On 2/8/19 5:34 PM, Corin Langosch wrote:
> What's the difference between receiving an allocation from RIPE (=
> renting IPs from RIPE) and getting an allocation of storage space from
> some provider (= renting storage space)?

The main difference is in responsibility of tax payment. Once RIPE will
"sell services" with payment diferenciation based od ammount of assets
held by each member, taxation will be based od laws valid in one
specific country based on HQ location. This is my simplification (I'm
not a lawyer), but this was discussed in deep in past - and all relevant
mailing-list archives are public.... so if you're interested, you can
deep dive into these past discussions - there's no reason to raise them
again... I don't see reason to repeat such discussion.
        

>> What you are describing is "sale of goods" - and that is a problem
>> because it would make the addresses the NCC has in stock a taxable
>> asset.
> 
> 10.2 of ripe-673 states that allocations are not granting any
> ownership, thus RIPE is not selling anything but only granting usage.
> Just like a hosting provider can lend storage space. Imo IPs are
> already a taxable asset (as are the disks of the hosting provider) just
> because of the IP market created by RIPE. So closing the IP market and
> replacing it with a financial model which more or less forces companies
> to return unused (or otherwise wasted) IPs would be the way to go.

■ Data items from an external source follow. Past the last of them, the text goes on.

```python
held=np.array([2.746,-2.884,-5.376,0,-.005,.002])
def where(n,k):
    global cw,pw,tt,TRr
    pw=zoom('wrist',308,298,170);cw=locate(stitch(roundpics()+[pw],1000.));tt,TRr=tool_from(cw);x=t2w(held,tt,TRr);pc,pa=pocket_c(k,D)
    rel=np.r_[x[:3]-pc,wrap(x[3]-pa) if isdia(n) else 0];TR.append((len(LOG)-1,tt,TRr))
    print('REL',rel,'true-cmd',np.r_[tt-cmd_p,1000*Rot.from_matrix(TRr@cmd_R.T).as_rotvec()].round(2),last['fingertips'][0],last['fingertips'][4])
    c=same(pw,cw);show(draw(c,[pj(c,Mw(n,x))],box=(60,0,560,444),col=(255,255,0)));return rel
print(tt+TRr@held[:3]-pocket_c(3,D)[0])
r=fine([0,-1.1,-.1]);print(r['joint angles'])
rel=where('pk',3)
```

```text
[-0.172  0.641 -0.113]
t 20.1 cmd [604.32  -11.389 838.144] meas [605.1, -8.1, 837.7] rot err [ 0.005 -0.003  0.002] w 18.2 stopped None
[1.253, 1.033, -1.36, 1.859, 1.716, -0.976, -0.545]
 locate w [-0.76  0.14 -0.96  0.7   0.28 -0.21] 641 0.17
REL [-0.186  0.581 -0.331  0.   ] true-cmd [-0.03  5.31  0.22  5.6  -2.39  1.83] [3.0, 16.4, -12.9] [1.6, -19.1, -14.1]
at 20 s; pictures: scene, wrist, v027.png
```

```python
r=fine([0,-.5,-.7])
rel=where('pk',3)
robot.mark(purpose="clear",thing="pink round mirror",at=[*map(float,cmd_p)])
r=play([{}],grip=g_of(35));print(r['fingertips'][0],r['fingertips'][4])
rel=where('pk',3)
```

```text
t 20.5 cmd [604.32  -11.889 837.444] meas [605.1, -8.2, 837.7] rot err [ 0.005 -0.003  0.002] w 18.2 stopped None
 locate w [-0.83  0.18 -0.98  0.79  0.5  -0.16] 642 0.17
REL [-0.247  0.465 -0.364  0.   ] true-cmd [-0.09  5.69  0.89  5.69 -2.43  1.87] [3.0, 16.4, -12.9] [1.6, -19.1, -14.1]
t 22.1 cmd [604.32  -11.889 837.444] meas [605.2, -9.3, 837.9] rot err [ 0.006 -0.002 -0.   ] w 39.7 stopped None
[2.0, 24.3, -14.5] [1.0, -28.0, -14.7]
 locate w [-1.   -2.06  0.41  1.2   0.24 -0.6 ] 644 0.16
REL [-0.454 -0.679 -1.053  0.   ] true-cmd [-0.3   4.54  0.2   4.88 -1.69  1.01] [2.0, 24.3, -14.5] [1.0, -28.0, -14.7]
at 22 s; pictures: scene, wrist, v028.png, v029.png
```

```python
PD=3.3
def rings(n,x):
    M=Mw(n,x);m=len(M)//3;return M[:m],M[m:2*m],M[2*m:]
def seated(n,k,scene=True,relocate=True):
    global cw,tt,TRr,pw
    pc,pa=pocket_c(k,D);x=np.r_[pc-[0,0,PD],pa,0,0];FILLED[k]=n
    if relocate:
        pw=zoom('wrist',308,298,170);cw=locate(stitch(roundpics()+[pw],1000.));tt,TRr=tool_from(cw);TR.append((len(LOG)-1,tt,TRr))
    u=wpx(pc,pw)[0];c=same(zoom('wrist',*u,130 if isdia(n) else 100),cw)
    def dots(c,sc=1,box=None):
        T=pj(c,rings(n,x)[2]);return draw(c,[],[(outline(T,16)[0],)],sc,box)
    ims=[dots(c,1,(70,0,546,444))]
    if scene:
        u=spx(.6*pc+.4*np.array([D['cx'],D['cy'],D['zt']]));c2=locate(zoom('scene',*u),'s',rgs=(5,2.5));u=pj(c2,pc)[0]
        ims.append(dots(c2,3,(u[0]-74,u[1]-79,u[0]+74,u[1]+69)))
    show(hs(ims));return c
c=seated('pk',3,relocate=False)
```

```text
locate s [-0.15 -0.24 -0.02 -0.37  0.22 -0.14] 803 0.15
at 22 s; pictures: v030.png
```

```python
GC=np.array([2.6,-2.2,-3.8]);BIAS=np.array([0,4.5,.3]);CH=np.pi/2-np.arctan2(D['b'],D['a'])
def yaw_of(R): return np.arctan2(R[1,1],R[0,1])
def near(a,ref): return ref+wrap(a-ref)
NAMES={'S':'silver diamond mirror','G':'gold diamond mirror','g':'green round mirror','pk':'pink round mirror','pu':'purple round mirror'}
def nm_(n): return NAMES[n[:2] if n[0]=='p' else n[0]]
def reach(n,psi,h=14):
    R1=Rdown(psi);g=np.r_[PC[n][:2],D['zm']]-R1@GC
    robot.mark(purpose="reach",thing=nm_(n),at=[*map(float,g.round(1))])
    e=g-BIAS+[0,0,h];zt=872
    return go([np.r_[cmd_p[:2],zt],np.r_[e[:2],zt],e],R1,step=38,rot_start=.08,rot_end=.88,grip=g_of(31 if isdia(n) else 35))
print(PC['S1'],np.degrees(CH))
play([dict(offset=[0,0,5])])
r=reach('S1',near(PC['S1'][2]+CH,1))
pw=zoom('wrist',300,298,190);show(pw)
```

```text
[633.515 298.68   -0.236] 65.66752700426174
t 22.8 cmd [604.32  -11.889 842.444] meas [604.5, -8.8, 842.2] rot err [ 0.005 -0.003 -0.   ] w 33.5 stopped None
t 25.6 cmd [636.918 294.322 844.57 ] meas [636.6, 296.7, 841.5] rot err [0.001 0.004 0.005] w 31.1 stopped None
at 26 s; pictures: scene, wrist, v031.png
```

IP market is not created *only* by RIPE. There're other RIRs, with their
own policies.. and also legacy resource holders having their allocations
before RIRs scheme were introduced. And of course, legacy resource
holders (holding "class A / class B") ranges can sell their assets
independently on some RIR policy... this market is more complicated.

And also current RIPE policies doesn't break ability to earn more than
one allocation (currently limited to /22) to single real entity
(represented by multiple legal persons). It's happening already in large
scale. In this perspective, limiting new allocations only to /24 (as
proposed by 2019-02) introduces additional complication to these
"speculative" members violating current policy spirit... simply by
making their approach harder to implement.